Meta. After an all-time high in 2021, in October 2022 Meta’s stock crashed 76% to $88 — an all-time low since 2016. They had to act fast. So what do they do? Well it turns out firing 21,000 people could triple your stock price in less than a year. Meta’s stock went from $88 to $796. What followed was a Year of Efficiency for Meta. Revenue per employee soaring, stock recovering 194%. Wall Street rewards lean operations & other companies took note.

What both companies proved — through very different means — became an industry standard. A playbook that everybody will follow. A shortcut teleportation device to a good valuation and some happy shareholders. We built it and gave them the tools.

Am I the Next Sacrifice in the Name of the Shareholders.

Full-stack engineers were replacing specialists in 2014. DevOps was automating the pipeline in 2013. Cloud was supposed to save us money and didn’t. FinOps was invented to clean up the mess. Platform engineering tried to solve an issue but created few others.
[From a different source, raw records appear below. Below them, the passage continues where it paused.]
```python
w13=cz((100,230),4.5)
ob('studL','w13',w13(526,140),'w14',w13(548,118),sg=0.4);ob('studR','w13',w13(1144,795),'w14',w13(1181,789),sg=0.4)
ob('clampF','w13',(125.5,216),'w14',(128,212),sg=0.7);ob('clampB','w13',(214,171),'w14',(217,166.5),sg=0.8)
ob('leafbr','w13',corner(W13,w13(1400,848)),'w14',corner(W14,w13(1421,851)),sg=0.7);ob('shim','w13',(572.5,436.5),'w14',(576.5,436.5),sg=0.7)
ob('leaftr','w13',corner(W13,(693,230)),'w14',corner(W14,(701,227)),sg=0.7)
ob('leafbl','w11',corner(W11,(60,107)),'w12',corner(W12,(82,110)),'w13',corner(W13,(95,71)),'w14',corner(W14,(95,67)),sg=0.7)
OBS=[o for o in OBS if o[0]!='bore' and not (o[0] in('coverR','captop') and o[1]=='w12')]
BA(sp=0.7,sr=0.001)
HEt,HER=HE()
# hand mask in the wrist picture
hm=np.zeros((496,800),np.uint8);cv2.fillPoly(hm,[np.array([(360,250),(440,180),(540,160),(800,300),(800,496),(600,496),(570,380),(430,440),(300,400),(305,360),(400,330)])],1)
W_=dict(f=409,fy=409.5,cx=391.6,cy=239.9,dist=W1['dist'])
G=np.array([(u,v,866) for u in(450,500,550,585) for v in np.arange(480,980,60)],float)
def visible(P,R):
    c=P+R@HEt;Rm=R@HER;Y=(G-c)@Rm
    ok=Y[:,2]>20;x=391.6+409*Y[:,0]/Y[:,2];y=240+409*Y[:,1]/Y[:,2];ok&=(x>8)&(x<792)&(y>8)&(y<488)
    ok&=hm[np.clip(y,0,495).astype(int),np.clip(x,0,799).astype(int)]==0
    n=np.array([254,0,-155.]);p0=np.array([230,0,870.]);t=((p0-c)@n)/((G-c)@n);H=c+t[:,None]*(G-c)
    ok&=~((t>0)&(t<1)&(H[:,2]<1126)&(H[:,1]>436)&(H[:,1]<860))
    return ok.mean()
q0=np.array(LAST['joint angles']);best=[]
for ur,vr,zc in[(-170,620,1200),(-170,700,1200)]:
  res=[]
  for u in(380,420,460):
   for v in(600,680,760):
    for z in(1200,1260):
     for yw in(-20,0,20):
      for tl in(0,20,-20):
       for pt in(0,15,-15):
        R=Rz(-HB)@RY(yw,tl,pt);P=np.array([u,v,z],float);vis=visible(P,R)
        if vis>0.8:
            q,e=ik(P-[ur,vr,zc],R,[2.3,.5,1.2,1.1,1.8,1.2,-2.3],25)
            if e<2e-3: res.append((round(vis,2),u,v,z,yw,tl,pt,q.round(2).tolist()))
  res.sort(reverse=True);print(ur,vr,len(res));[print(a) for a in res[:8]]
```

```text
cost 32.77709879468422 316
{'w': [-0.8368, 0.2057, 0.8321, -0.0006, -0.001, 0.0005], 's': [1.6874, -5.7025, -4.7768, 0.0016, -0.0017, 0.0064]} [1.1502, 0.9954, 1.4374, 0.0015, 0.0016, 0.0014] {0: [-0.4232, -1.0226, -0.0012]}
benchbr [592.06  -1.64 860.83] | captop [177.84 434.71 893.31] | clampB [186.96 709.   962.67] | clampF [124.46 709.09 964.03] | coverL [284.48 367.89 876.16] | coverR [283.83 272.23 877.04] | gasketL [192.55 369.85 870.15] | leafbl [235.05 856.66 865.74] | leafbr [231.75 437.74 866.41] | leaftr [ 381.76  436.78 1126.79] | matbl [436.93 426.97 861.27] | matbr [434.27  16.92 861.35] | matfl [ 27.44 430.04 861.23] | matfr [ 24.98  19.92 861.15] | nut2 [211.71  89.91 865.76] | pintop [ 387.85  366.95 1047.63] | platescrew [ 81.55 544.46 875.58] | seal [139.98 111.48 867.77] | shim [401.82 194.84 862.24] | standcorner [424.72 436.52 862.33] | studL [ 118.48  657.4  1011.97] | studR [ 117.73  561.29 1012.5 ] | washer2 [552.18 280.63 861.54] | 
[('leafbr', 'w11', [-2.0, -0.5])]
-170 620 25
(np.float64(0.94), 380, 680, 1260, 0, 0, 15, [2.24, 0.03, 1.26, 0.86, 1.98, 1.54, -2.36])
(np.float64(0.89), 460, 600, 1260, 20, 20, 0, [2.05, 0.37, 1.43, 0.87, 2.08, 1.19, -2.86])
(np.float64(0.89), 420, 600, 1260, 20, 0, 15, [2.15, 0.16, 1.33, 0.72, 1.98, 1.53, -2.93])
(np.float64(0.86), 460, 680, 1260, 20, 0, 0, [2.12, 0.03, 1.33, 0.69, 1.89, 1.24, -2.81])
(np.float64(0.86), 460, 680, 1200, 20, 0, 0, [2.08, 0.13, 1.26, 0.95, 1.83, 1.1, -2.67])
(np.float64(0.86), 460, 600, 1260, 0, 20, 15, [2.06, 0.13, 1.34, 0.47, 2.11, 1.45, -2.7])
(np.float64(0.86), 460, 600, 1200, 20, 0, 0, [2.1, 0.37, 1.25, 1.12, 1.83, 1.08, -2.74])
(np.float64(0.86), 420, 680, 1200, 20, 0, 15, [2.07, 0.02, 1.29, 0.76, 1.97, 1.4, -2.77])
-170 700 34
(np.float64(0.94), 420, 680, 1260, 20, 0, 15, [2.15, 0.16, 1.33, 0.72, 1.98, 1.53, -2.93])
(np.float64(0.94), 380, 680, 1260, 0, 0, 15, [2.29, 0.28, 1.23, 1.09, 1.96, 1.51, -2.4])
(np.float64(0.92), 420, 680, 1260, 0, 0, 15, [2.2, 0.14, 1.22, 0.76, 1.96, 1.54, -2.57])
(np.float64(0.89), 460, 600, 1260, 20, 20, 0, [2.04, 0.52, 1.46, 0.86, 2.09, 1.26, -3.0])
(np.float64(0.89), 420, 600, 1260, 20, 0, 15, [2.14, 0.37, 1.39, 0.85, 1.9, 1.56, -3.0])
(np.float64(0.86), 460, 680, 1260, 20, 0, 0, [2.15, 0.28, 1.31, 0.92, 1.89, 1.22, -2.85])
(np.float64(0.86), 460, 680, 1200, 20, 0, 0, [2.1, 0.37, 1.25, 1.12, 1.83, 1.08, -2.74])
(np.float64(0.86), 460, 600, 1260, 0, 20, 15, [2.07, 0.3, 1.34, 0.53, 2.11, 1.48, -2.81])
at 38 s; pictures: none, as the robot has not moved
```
The monolith came back and not really. Every single one of these signals reduced the need for headcount — years before anyone typed a prompt.

And here’s the part nobody talks about: there is not a single multi-trillion dollar company built by AI. Not one. The AI companies themselves are burning billions. OpenAI lost $5 billion in 2024. The companies that actually reached trillions — Apple, Meta, Microsoft — got there through operational efficiency. Smaller boxes. Fewer managers. Leaner teams. Better pipelines. Not better prompts.

But here’s what genuinely worries me. If we keep cutting the engineers who actually understand how systems work — the ones with deep architectural knowledge, the ones who’ve debugged distributed systems at 3 AM, the ones who know why something should be built a certain way — then who’s left to prompt? AI won’t own the outage. It won’t own the deadline. It won’t own the decision. It needs someone who does. And if we fire all those people in the name of efficiency, we’re not automating intelligence. We’re automating ignorance.

Understanding the pattern is the first step to not repeating it. The engineers who care about craft, who refuse to cut corners, who treat their domain knowledge as non-negotiable — they’re not the cost to be optimized. They’re the reason any of this works. And in an industry that keeps sacrificing people for stock prices, holding onto your moral values isn’t idealism — it’s survival.

AI didn’t cause this. Revenue did. The same driver it’s always been. The same pattern it’s always followed. We just gave it a new name.